From the above, we can see that an exponential function, with the form \( y = \alpha e^{\beta x} \) also fits the data well, although the curve seems too steep towards the right hand side of the graph.

To test whether or not this model better fits the data, we can re-run the R-squared test:

(RSS.p <- sum(residuals(m.exp)^2))  # Residual sum of squares

## [1] 0.07707

(TSS <- sum((y - mean(y))^2))  # Total sum of squares

## [1] 2.09

1 - (RSS.p/TSS)  # R-squared measure

## [1] 0.9631

It is clear that the exponential curve fits te data less well.

Fitting the data to a pre-defined function

We can use the nls function to iteratively alter any number of coefficients in any function we care to use. Let's assume briefly that the relationship y ~ x is not actually cubic but exponential, with the following form: \[ y = e^{a + b sin(x)} \] The function can be defined using the generic method.
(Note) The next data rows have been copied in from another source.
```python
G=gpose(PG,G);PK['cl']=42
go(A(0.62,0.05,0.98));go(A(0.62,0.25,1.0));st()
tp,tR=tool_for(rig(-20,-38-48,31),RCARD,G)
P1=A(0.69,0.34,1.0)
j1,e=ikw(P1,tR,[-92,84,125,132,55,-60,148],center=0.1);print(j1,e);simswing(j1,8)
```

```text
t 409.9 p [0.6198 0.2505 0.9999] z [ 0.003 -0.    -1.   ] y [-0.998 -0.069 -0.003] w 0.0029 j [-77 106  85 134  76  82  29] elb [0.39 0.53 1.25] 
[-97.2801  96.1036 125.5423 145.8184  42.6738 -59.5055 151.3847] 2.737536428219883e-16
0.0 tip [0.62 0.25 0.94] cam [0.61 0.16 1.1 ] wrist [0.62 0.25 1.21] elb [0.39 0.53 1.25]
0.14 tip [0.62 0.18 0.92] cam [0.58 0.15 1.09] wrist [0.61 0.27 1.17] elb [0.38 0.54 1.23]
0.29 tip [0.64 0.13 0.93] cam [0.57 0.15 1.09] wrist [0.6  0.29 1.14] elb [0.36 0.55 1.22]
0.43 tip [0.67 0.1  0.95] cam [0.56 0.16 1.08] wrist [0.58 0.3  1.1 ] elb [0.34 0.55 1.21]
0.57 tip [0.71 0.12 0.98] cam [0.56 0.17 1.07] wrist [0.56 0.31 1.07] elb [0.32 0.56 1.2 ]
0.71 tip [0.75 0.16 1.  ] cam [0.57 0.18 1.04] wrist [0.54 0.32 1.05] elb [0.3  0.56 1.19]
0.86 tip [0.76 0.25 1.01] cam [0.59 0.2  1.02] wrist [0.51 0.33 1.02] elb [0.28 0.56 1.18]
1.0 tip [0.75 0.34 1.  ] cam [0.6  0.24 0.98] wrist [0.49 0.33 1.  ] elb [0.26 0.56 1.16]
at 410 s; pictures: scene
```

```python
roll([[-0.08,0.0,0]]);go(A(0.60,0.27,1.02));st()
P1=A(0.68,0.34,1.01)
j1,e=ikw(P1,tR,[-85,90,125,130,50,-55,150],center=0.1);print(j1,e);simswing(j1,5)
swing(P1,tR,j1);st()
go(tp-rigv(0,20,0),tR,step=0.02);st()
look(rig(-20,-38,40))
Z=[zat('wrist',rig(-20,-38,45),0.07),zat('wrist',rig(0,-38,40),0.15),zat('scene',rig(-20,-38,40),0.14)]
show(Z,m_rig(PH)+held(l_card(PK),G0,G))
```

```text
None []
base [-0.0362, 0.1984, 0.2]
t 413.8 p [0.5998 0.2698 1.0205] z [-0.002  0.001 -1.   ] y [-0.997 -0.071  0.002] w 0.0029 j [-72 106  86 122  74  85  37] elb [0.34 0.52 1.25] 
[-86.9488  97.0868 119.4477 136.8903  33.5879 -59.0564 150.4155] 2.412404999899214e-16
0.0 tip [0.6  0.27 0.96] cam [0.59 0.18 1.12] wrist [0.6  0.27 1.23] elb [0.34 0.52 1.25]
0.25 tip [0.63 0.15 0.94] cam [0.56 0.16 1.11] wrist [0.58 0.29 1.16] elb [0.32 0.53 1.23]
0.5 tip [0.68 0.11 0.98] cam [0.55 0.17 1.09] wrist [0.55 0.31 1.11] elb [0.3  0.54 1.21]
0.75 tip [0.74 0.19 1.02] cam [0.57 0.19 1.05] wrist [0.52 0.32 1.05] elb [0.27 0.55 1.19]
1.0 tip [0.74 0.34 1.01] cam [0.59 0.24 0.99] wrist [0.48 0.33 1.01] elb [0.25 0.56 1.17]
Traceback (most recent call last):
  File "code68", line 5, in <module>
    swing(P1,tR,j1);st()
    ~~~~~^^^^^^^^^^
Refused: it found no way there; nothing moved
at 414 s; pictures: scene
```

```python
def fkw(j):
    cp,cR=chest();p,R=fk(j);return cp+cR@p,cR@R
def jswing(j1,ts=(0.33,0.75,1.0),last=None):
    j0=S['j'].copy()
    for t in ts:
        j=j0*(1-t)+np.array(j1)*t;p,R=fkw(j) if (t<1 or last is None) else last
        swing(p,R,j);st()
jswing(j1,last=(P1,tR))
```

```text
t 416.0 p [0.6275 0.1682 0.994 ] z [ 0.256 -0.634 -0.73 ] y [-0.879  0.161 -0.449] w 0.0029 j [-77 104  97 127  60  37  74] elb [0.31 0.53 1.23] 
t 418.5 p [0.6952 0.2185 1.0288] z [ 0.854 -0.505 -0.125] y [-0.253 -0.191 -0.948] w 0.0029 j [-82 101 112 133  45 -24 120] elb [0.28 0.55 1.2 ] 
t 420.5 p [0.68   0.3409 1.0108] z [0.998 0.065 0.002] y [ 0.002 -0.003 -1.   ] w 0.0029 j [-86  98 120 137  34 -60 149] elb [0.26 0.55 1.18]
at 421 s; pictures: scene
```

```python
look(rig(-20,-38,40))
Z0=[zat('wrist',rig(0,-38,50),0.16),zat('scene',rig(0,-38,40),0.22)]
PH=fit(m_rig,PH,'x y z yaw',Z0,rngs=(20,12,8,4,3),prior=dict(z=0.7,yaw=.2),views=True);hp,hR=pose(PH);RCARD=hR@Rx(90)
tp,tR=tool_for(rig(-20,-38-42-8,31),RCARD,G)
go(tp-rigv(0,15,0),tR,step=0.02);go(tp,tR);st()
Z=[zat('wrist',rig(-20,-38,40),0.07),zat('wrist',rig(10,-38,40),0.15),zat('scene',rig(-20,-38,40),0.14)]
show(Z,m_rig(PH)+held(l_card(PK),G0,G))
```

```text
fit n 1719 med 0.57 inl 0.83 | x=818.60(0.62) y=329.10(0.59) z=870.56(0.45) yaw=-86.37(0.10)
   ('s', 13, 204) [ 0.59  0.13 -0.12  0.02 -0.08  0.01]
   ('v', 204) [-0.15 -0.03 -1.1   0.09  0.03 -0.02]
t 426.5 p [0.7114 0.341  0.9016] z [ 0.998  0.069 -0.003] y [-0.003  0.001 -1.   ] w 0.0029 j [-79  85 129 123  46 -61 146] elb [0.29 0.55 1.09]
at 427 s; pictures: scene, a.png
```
exp.eq <- function(x, a, b) {
    exp(1)^(a + b * sin(x^4))
}
exp.eq(2, 1, 3)  # testing the equation works: 3^2 + 1 = 10

## [1] 1.146

Now that this functional form has been defined, nls can be used to find the coefficients which best reflect the data:

m.sinexp <- nls(y ~ exp.eq(x, a, b), data = df, start = list(a = 1, b = 1), 
    trace = T)

## 247 :  1 1
## 29.36 :  0.03487 1.17194
## 3.026 :  -0.8671  1.5437
## 0.4251 :  -1.595  2.110
## 0.2796 :  -1.959  2.501
## 0.2785 :  -1.997  2.536
## 0.2785 :  -1.994  2.532
## 0.2785 :  -1.995  2.532
## 0.2785 :  -1.995  2.532
## 0.2785 :  -1.995  2.532

plot(x, y)
lines(s, s^3, lty = 2)
lines(s, predict(m, list(x = s)), col = "green")
lines(s, predict(m.exp, list(x = s)), col = "red")
lines(s, predict(m.sinexp, list(x = s)), col = "blue")

Clearly the final exponential function was silly, and did not fit the data well at all. Nevertheless, it showed us how we can use the nls function to fit our pre-defined functions to existing data.